1950 年代,我在台湾当翻译官任职台北大直指挥参谋学校,有过一次感冒,来的比别人早。气势汹汹,发烧,发冷,流鼻涕。我一向不喜欢“成药”,只觉想喝我妈妈给我煮的“拌汤”(事实上是“麺疙瘩”,外加一个鸡蛋。加葱码,加很多醋。(我是山西人)。当时我是单身汉,住公家宿舍,只记得借用指挥参谋学校的厨房。厨师个子很矮,迄今记忆犹新。他慷慨同意我使用他们的炉灶。煮熟以后,趁热喝在肚里,冒一身热汗。感冒去矣。

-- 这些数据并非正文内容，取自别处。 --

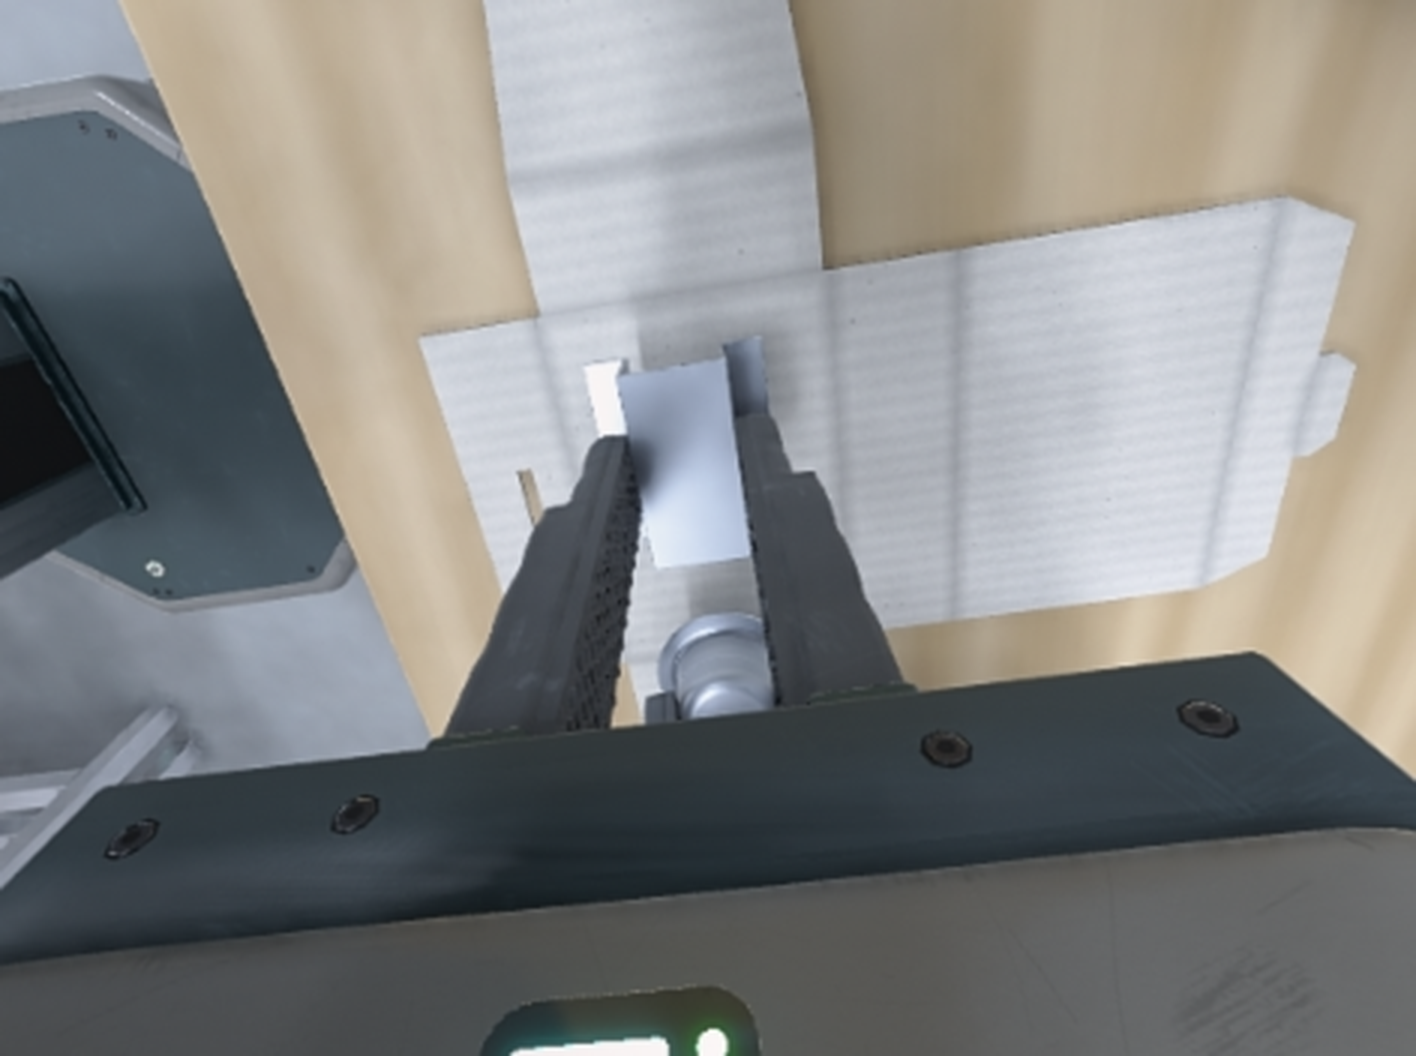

后来我到了美国,从 1970 年代开始,天天游泳,每天一小时,一周 七天,一直游到 1990,前后二十年,连感冒都不敢近我了。最近,去家庭医生处做三个月定期检查。在等医生驾到之前,护士叫我跟老妻填表签字,说要打针。这不是为了感冒,以前也打过,好像应该每十年打一次。不过我耳朵不灵,免得麻烦,填好表格,放在一旁。

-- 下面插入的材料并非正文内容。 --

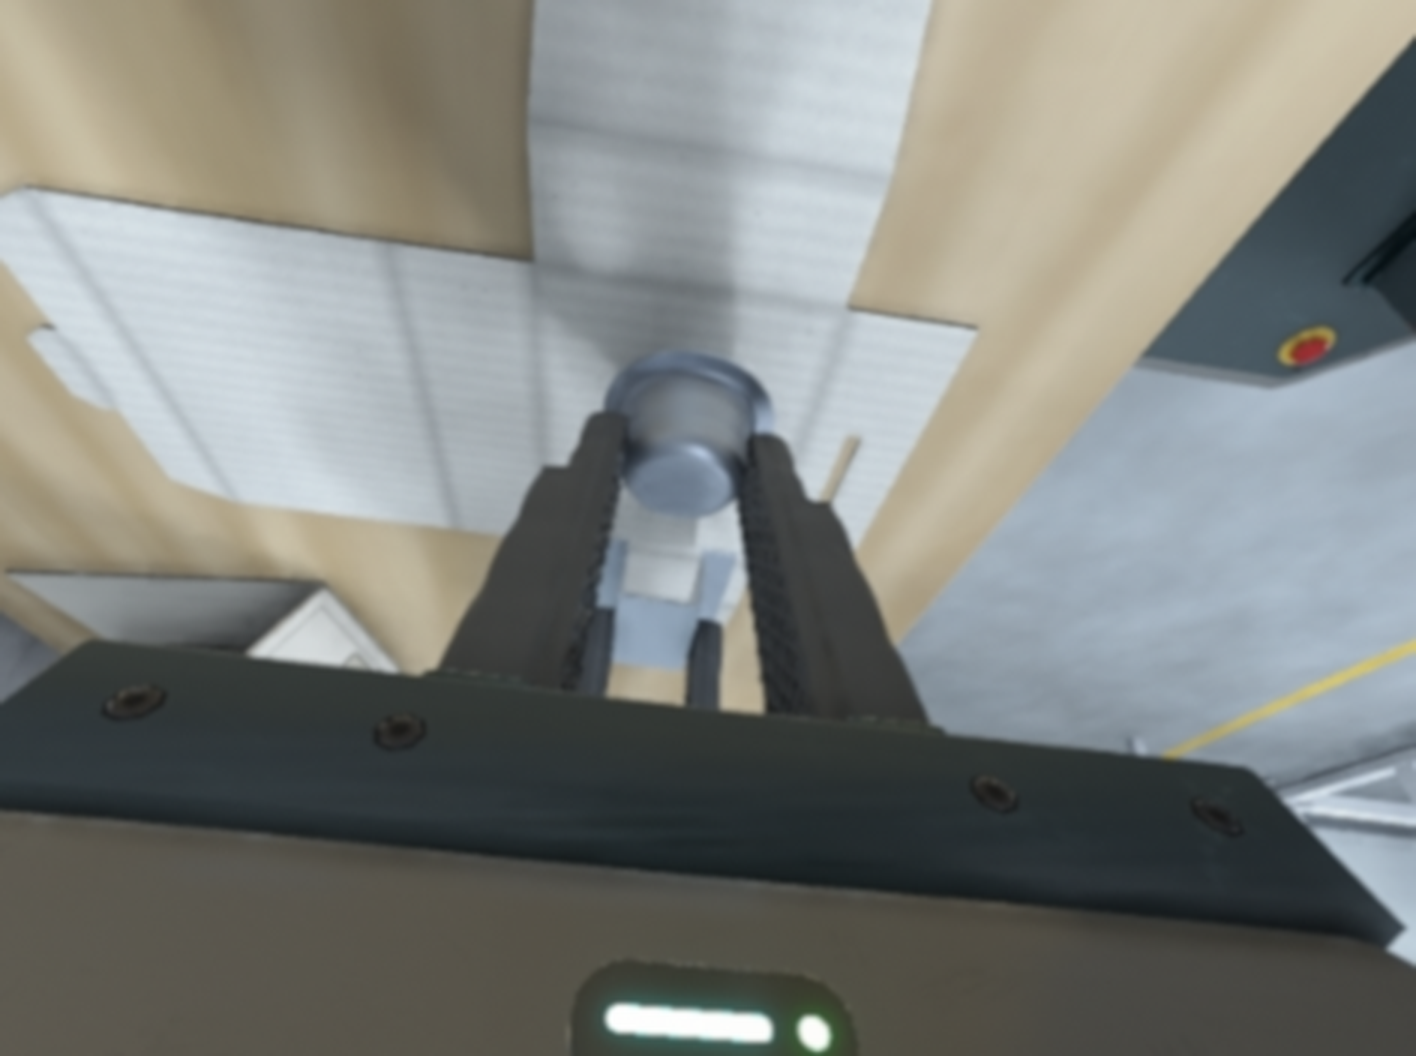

医生来了,问我有没有问题,上次是三个月以前来的。医生又用听诊器,前胸背后听了几次,一切没问题。我有糖尿病,要吃“控制血糖”的特效药片,叫“GLIMEPIRIDE—2 MG”(以前吃了很久1 MG,从今年二月一号起该吃 2 MG,因为血糖略高了。 )我问她这种药片可以不可以跟其他维他命一起吃,她说“可以”。她走了,护士过了大约十多分钟又进来,打完针,没事了。护士不错,左手把肩膀上一处“捏”起来,右手将针轻轻扎入。一点不痛。我还跟她开了个玩笑: “像蚊子咬了一口”!
走到外面窗口,又约好下次,三个月以后,什么时候再来。跟办事护士说了再见,走到楼下,柜台后面付了 美金 80 元 (每人 40 元)。外面阳光普照,不冷不热,佛州好天。看看车上的时钟,大约只过了一个钟头。回到家,一杯咖啡,一片甜食。这真是天堂啊!
进入书房,正要打开电脑,忽然觉得左手“不灵”,肩膀上打了针的地方,有点酸酸的感觉!心中奇怪,因为我是一个冥顽不灵的人,以前任何针打了以后毫无反应。看了看电脑上面时间,中午十一点。在电脑上工作半小时,老妻来叫吃中饭,伸手关机,打了针的肩膀,似乎开始“痛”了!
在饭桌上,问老妻打针以后的感觉,有没有酸痛,她说:“好像没有。” 饭后,我的 “痛”比较厉害了。睡午觉,在床上几乎不能翻身。举高当然很痛,放平也不会停止“痛”, 向左弯,不舒服,像右屈有点麻麻感觉,像扎针,折腾很久睡着了。
醒来以后,以为“好”了。不对,完全不对,试着下床,几乎不可能。但是需要上厕所,勉强起来,用两根拐杖 (我平常只用一根)寸步难移中,最后到了厕所,无法解开裤带,挣扎到最后,大概折腾太久了,忽然想吐。但是也吐不出来,流了一点口水!肩痛更厉害了。不能站,不能坐,一弯身倒在地上,而且“啊呀”一大声。老妻三步倂做两步,口里大喊:“怎么了? ”她见我躺在地上,马上要扶我起来,她一碰我,我就哎呀,哎呀大叫。挣扎了大概半小时,谢天谢地,最后躺在床上。